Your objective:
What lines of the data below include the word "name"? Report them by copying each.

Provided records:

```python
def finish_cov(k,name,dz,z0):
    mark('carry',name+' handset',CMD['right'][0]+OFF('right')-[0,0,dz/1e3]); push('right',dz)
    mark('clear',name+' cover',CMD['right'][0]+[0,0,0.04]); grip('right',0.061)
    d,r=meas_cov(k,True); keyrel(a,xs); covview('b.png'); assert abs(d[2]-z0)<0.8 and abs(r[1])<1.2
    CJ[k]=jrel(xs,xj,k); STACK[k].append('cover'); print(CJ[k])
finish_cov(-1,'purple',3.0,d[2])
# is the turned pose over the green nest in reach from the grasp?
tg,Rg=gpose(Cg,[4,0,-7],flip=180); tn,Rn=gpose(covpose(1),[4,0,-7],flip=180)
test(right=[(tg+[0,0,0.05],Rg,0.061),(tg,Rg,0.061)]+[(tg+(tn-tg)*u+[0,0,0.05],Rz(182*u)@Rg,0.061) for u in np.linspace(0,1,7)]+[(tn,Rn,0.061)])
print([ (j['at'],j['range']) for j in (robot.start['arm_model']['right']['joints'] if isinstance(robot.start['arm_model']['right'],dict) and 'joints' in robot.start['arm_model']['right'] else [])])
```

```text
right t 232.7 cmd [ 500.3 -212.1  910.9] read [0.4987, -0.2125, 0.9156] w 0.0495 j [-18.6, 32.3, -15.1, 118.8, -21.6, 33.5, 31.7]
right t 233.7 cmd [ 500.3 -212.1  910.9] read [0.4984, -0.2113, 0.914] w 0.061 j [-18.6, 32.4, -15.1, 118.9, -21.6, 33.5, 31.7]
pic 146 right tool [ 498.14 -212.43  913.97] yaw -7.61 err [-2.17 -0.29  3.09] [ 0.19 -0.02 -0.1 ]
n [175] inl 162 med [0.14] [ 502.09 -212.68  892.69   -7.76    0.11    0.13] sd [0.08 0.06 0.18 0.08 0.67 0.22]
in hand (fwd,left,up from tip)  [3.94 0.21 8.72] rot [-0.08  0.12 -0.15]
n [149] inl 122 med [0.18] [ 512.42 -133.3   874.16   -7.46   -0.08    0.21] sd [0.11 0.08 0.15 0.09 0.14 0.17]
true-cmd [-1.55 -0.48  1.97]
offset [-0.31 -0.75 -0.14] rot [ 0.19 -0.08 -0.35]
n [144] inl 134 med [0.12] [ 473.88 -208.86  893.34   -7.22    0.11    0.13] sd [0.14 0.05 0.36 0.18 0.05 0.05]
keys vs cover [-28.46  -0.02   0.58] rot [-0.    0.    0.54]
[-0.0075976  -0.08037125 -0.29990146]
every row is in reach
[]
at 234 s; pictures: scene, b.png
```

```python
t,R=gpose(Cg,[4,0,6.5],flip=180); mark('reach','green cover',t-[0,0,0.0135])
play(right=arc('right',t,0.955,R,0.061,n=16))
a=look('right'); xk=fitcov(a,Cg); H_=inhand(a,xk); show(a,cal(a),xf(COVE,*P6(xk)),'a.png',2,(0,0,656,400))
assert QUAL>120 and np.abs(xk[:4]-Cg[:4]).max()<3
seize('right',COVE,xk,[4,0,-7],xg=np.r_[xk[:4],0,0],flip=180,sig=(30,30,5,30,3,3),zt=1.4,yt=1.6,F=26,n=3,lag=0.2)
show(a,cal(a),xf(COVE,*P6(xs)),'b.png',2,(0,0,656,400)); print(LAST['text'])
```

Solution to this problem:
def finish_cov(k,name,dz,z0):
    mark('carry',name+' handset',CMD['right'][0]+OFF('right')-[0,0,dz/1e3]); push('right',dz)
    mark('clear',name+' cover',CMD['right'][0]+[0,0,0.04]); grip('right',0.061)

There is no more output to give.